Плавность, с которой Кики включилась в беседу, произвела впечатление на дочь. Все-таки презираемые Зорой традиционные светские добродетели Веллингтона — уклончивость, умение сглаживать острые углы, лживая любезность и расчетливая речь — кое-что значили. В пять минут все пальто висели, все гости держали по бокалу и вели небрежный разговор.
— Карлин не с вами, мистер Кипе? — спросила Кики.
— Мам, я пойду… Извините, приятно было познакомиться, — сказала Зора, неопределенно ткнув пальцем в комнату и тут же устремившись туда.
— Значит, она не пришла? — снова спросила Кики, удивляясь, почему это ее так расстроило.
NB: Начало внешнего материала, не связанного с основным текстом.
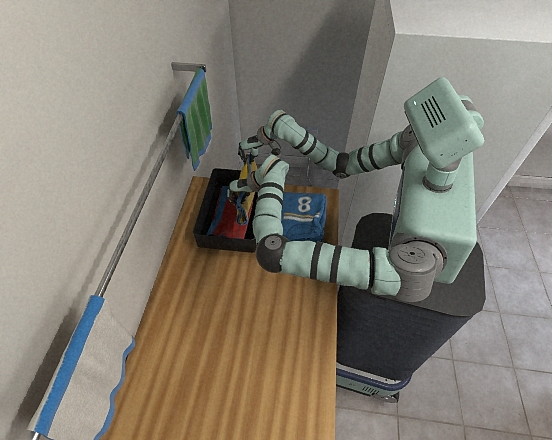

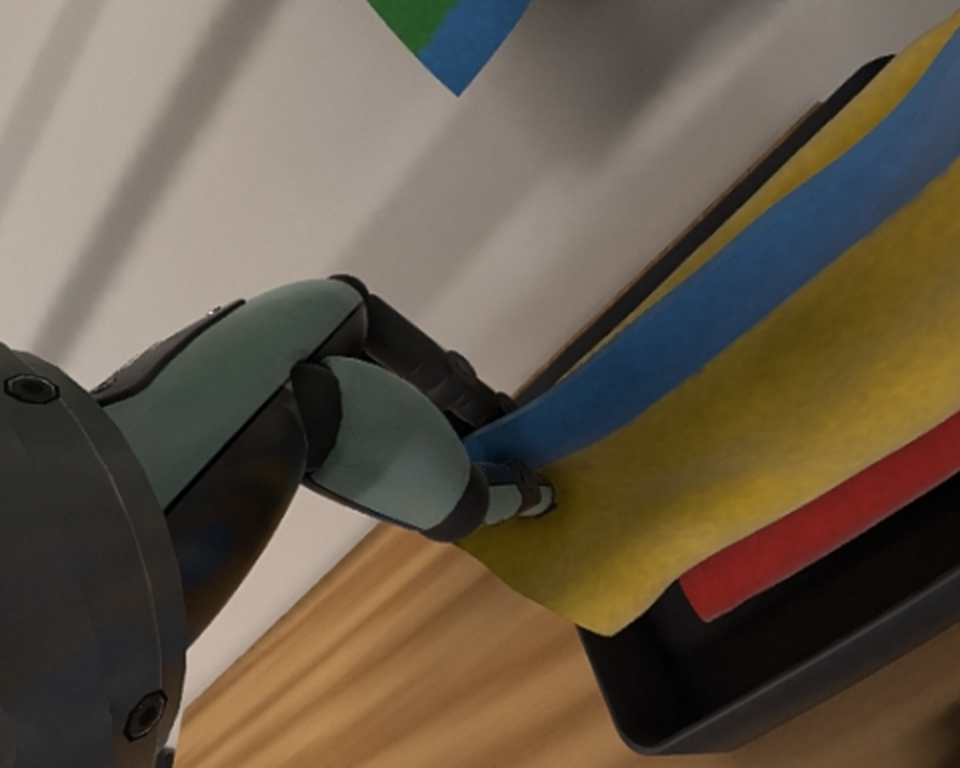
— Моя жена редко ходит на подобные сборища. Она не любит светские муравейники. По правде говоря, ей уютнее у домашнего очага.
Кики была знакома с этой извращенной метафорой недоверчивых консерваторов, но подобный акцент слышала впервые. Похоже на Эрскайна — те же развинченные модуляции, но гласные невероятно полновесны и глубоки.
— Очень жаль. Мне казалось, она так хотела прийти.
— А потом внезапно расхотела. — Он улыбнулся, и в его улыбке Кики прочла уверенность деспота в том, что ей хватит ума не продолжать эту тему дальше. — Настроение Карлин переменчиво.
Бедная Карлин! Кики с таким мужчиной и ночь провести побоялась бы, не то что целую жизнь. К счастью, Кипса надо было познакомить с массой людей. Он не мешкая потребовал список видных веллингтонцев, и Кики любезно назвала Джека Френча, Эрскайна, нескольких факультетских шишек; объяснила, что приглашали и ректора, и промолчала о том, что вероятность его прихода равнялась нулю. Дети Кипса быстро растворились в саду. Джером, к большой досаде Кики, по - прежнему отсиживался наверху. Кики водила Монти по комнатам. Его беседа с Говардом была короткой и лукавой — своеобразной моделью их жгучего противостояния: на одном конце Говард, поборник художественного радикализма, на другом Монти с его консервативными культурными взглядами, причем Говард не смог показать себя хозяином положения, потому что был пьян и воспринял все слишком всерьез. Кики разлучила их, отправив мужа к куратору маленькой бостонской галереи, весь вечер пытавшемуся его поймать. Говард вполуха слушал этого нервного человечка, наседавшего на него в связи с запланированной серией лекций о Рембрандте, которую Говард обещал устроить и не устроил. Гвоздем программы должна была стать лекция самого Говарда, увенчанная фуршетом с вином и сыром за счет колледжа. Лекцию Говард не написал, проблемой вина и сыра не озаботился. Он смотрел на Монти, за плечом куратора верховодившего остатками его партии. У камина велся громкий и игривый спор с Кристианом и Мередит, на периферии которого обретался Джек Френч, не успевавший вставлять свои остроты, но все равно пытавшийся. Говард нервничал: защищают ли его предполагаемые сторонники? Что если они над ним смеются?